The California Consumer Privacy Act of 2018 (CCPA) grants a consumer various rights with respect to personal information that is collected or sold by a business, as defined, including the right to direct a business that sells or shares personal information about the consumer to third parties not to sell or share the consumer's personal information, as specified. The California Privacy Rights Act of 2020, approved by the voters as Proposition 24 at the November 3, 2020, statewide general election, amended, added to, and reenacted the CCPA and establishes the California Privacy Protection Agency and vests the agency with full administrative power, authority, and jurisdiction to enforce the CCPA.
This bill would, beginning January 1, 2027, prohibit a business from developing or maintaining a browser, as defined, that does not include functionality configurable by a consumer that enables the browser to send an opt-out preference signal, as defined, to businesses with which the consumer interacts through the browser, as prescribed.
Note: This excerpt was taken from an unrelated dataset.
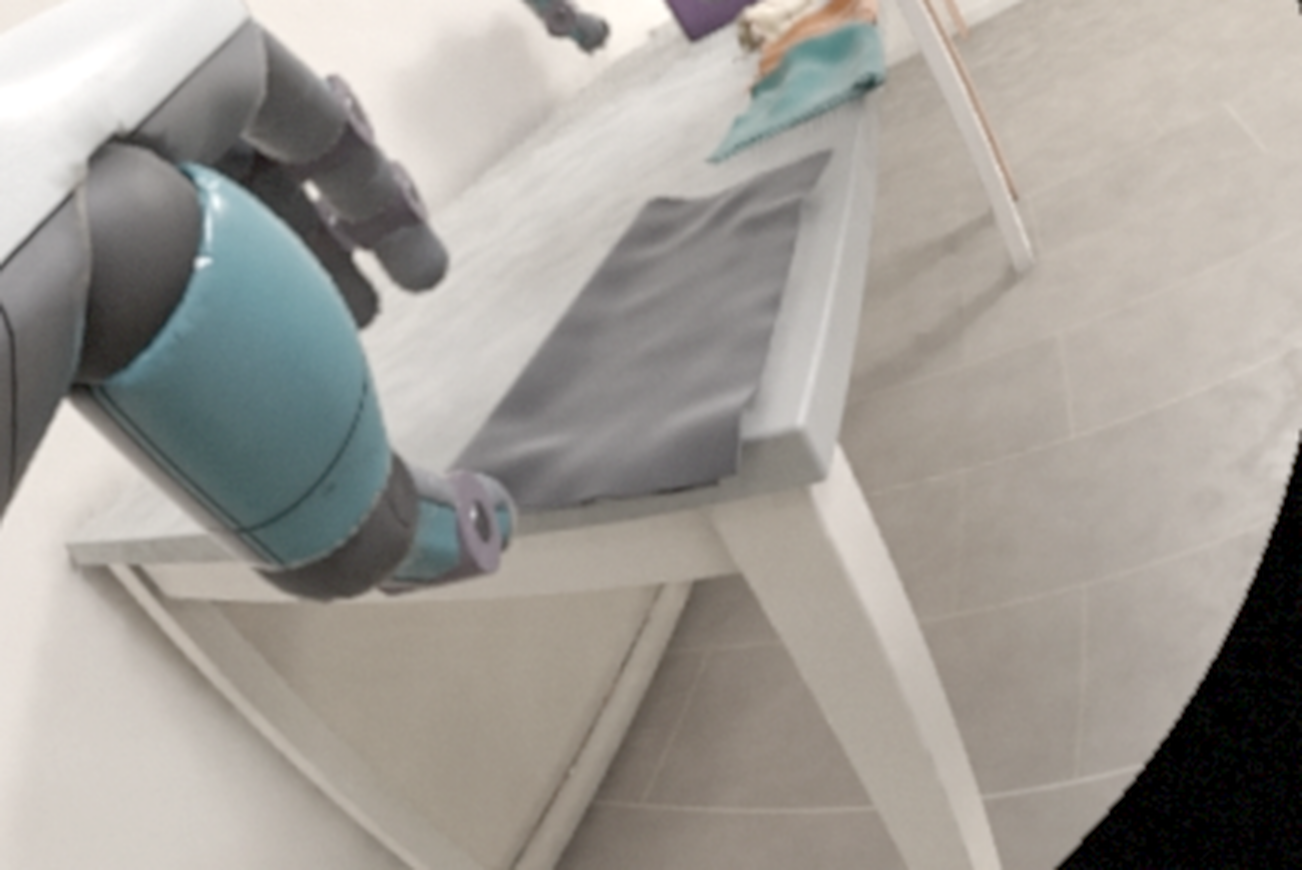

The bill would require a business that develops or maintains a browser to make clear to a consumer in its public disclosures how the opt-out preference signal works and the intended effect of the opt-out preference signal. The bill would grant a business that develops or maintains a browser that includes this functionality immunity from liability for a violation of those provisions by a business that receives the opt-out preference signal. The bill would authorize the agency to adopt regulations as necessary to implement and administer those provisions.
This bill would declare that its provisions further the purposes and intent of the California Privacy Rights Act of 2020.